Python- Possible English one-word anagrams given input letters

Question

I know variations of this have been asked before, but I was unable to understand any of the previous implementations because most of them involved using sets and the issubset method.

Here is what I am trying to do: I have a set of words in a dictionary and a list of possible letters. I want to find if the members of the set can be formed through re-arranging the letters in the list. Here is my current implementation:

def solve(dictionary, letters):

    for word in dictionary: #for each word in the dictionary
        if len(word) > len(letters):   # first optimization, doesn't check words that are larger than letter set
            continue
        else: 
            scrambledword = "".join([b for b in sorted(list(word))]) #sorts the letters in each word
            if set(scrambledword).issubset(letters):
                print word


def main():
    dictionary = set([x.strip() for x in open("C:\\Python27\\dictionary.txt")])        
    letters = sorted(['v','r','o','o','m','a','b','c','d'])
    solve(dictionary, letters)


main()

The obvious problem with this implementation is that some words will be found that use more than one letter in "letters." For example, the word 'cardboard' appears as a valid word, despite there being only one copy of 'a' and 'r' in the letters list. How do I use the "issubset" method on lists?

Answer 1

To know if you can make a word out of a set of letters [oops, I did it myself -- I meant 'collection'!], you want every letter to occur at least the right number of times, so I think we're going to have to work the counts in there somehow. By definition, Python sets don't care about the number of elements in a source list. Maybe something like

from collections import Counter

letters = ['v','r','o','o','m','a','b','c','d']
words = 'cardboard boom booom'.split()
letterscount = Counter(letters)

for word in words:
    wordcount = Counter(word)
    print word, all(letterscount[c] >= wordcount[c] for c in wordcount)

giving

cardboard False
boom True
booom False

Counter is a handy utility class:

>>> c = Counter(letters)
>>> c
Counter({'o': 2, 'a': 1, 'c': 1, 'b': 1, 'd': 1, 'm': 1, 'r': 1, 'v': 1})
>>> c['o']
2
>>> c['z']
0

[DSM: the return! I removed a community edit which doesn't work because Counter instances aren't hashable.]

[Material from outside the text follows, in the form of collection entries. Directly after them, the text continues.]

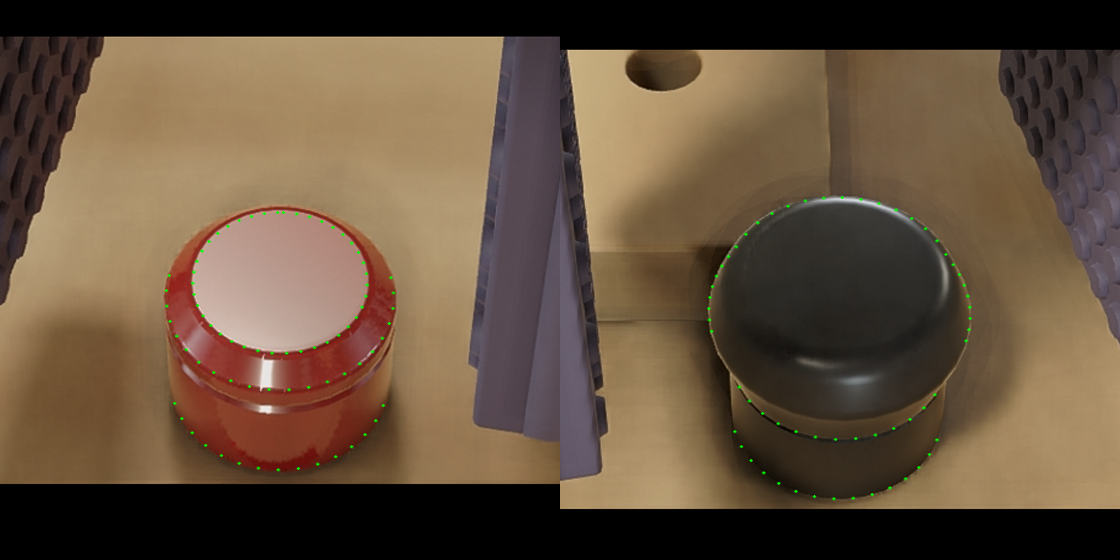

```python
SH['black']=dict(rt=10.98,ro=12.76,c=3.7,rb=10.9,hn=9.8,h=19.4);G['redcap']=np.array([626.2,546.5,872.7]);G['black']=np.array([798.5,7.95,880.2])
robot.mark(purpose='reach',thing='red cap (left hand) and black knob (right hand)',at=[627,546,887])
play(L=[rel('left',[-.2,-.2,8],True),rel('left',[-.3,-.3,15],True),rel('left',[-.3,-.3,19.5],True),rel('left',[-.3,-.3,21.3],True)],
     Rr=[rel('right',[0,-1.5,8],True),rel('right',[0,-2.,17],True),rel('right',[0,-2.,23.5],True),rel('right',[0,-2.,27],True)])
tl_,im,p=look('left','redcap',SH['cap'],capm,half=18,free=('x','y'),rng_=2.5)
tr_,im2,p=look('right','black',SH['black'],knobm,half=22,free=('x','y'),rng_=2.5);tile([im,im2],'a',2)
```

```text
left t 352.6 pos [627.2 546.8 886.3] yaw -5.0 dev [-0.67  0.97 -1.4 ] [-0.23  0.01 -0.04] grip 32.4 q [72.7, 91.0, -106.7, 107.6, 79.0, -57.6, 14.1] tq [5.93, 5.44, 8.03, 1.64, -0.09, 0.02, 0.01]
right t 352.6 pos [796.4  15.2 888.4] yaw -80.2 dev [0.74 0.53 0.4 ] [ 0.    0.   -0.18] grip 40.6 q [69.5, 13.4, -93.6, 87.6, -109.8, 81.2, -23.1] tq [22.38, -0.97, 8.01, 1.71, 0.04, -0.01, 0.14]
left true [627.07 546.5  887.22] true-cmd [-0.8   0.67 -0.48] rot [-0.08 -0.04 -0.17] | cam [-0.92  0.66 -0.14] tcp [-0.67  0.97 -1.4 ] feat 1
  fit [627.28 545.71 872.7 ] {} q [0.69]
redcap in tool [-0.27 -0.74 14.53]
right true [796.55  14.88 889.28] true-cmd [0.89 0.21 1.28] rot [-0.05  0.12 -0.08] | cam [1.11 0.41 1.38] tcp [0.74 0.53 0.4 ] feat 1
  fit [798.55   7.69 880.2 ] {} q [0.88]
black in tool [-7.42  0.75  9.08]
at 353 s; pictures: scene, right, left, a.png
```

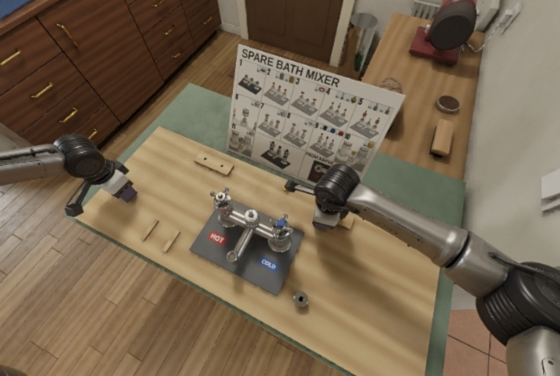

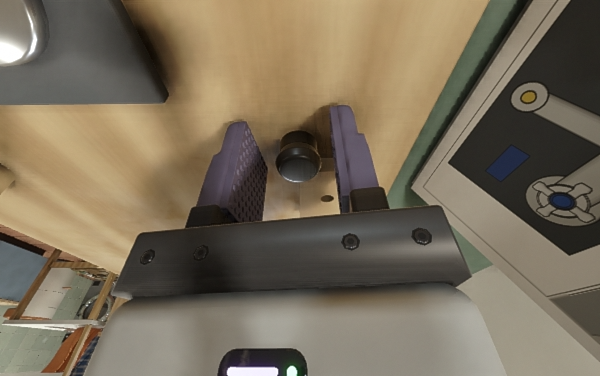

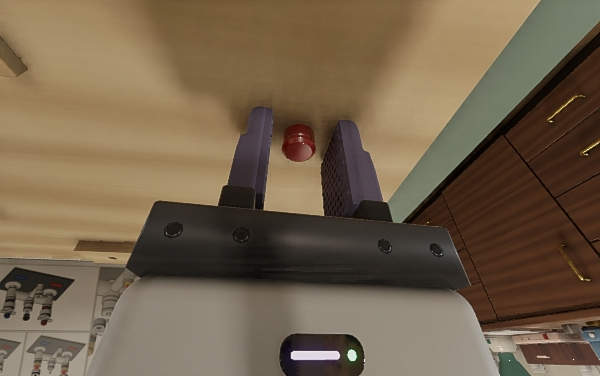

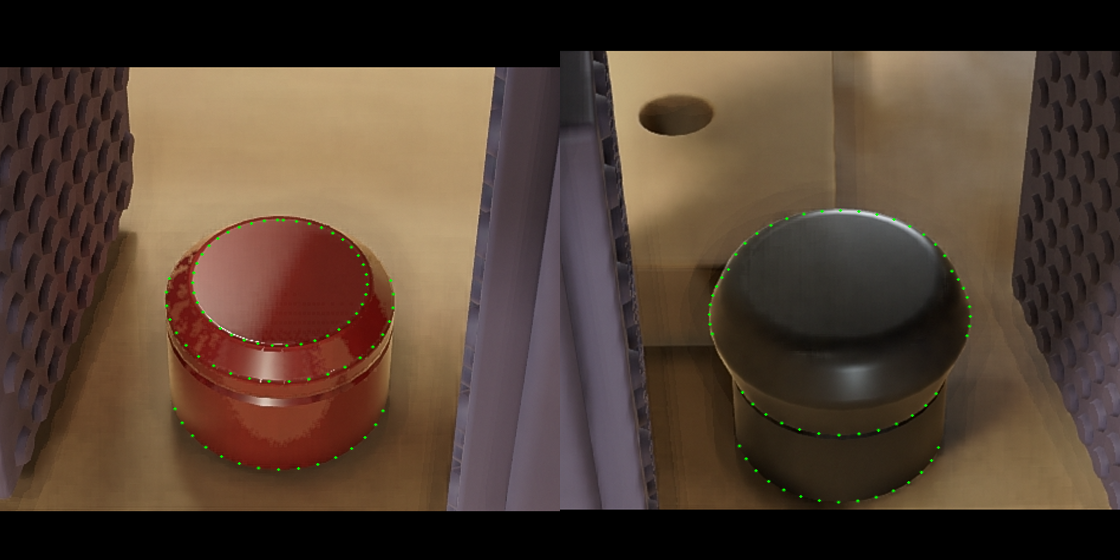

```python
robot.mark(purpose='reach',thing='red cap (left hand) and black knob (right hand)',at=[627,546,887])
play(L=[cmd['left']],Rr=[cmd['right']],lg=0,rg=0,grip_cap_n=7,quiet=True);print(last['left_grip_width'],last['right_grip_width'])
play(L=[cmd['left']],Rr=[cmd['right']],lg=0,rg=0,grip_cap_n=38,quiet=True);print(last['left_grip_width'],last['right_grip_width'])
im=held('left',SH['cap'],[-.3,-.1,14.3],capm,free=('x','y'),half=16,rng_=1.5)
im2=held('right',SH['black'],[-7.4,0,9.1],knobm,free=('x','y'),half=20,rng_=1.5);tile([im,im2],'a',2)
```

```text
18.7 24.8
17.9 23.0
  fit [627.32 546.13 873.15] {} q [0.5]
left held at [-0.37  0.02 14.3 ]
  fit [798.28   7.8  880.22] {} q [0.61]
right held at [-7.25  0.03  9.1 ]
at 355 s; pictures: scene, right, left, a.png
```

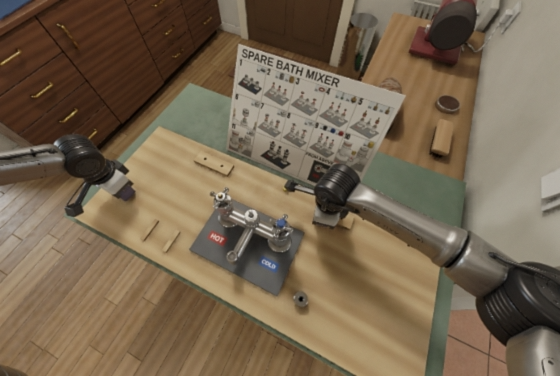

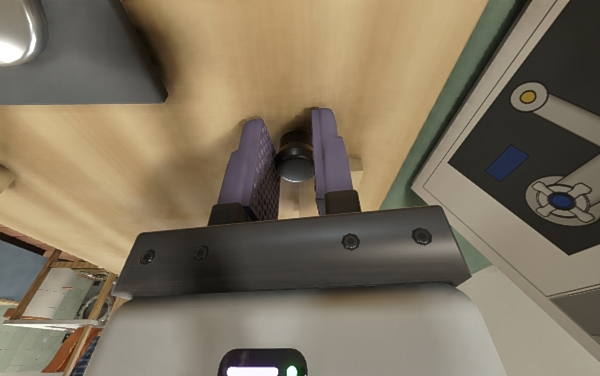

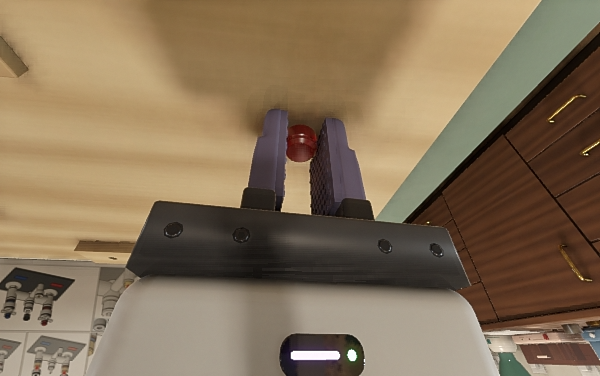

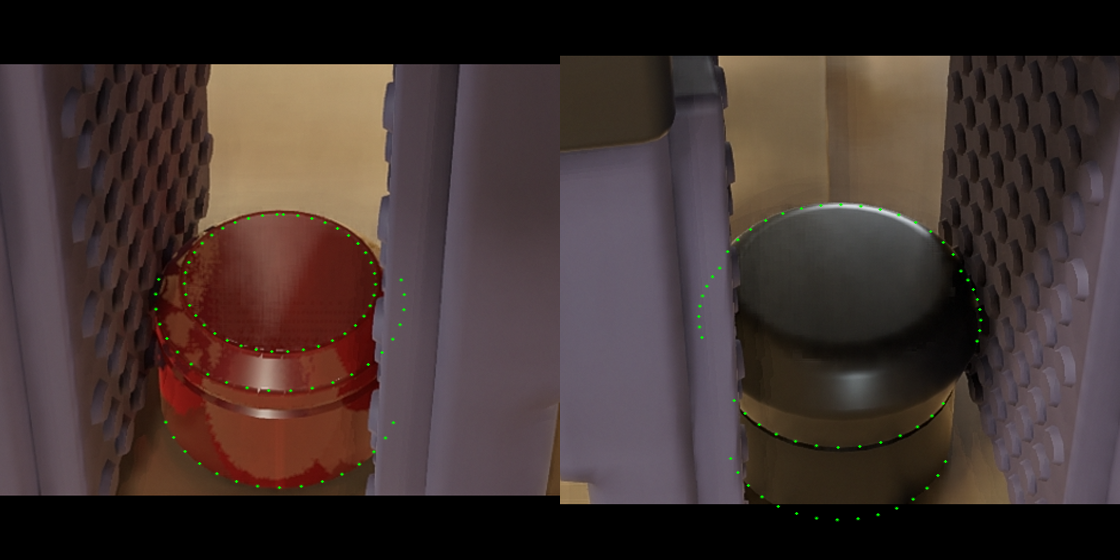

If searching speed is a concern, then you can trade off memory and precomputation time:

from collections import defaultdict, Counter
from itertools import combinations

# precomputations
allwords = open('/usr/share/dict/words').read().split() 
allwords = list(w for w in allwords if len(w) >= 3) # hack, /words contains lots of silliness
allwords_by_count = defaultdict(list)
for i, word in enumerate(allwords):
    allwords_by_count[frozenset(word)].append((word, Counter(word)))
    if i % 1000 == 0:
        print i, word


def wordsfrom(letters, words_by_count):
    lettercount = Counter(letters)
    for subsetsize in range(1, len(lettercount)+1):
        for subset in combinations(lettercount, subsetsize):
            for possword, posswordcount in words_by_count[frozenset(subset)]:
                if all(posswordcount[c] <= lettercount[c] for c in posswordcount):
                    yield possword

>>> wordsfrom('thistles', allwords_by_count)
<generator object wordsfrom at 0x1032956e0>
>>> list(wordsfrom('thistles', allwords_by_count))
['ess', 'sis', 'tit', 'tst', 'hei', 'hie', 'lei', 'lie', 'sie', 'sise', 'tie', 'tite', 'she', 'het', 'teth', 'the', 'els', 'less', 'elt', 'let', 'telt', 'set', 'sett', 'stet', 'test', 'his', 'hiss', 'shi', 'sish', 'hit', 'lis', 'liss', 'sil', 'lit', 'til', 'tilt', 'ist', 'its', 'sist', 'sit', 'shies', 'tithe', 'isle', 'sile', 'sisel', 'lite', 'teil', 'teli', 'tile', 'title', 'seit', 'sesti', 'site', 'stite', 'testis', 'hest', 'seth', 'lest', 'selt', 'lish', 'slish', 'hilt', 'lith', 'tilth', 'hist', 'sith', 'stith', 'this', 'list', 'silt', 'slit', 'stilt', 'liesh', 'shiel', 'lithe', 'shiest', 'sithe', 'theist', 'thesis', 'islet', 'istle', 'sistle', 'slite', 'stile', 'stilet', 'hitless', 'tehsil', 'thistle']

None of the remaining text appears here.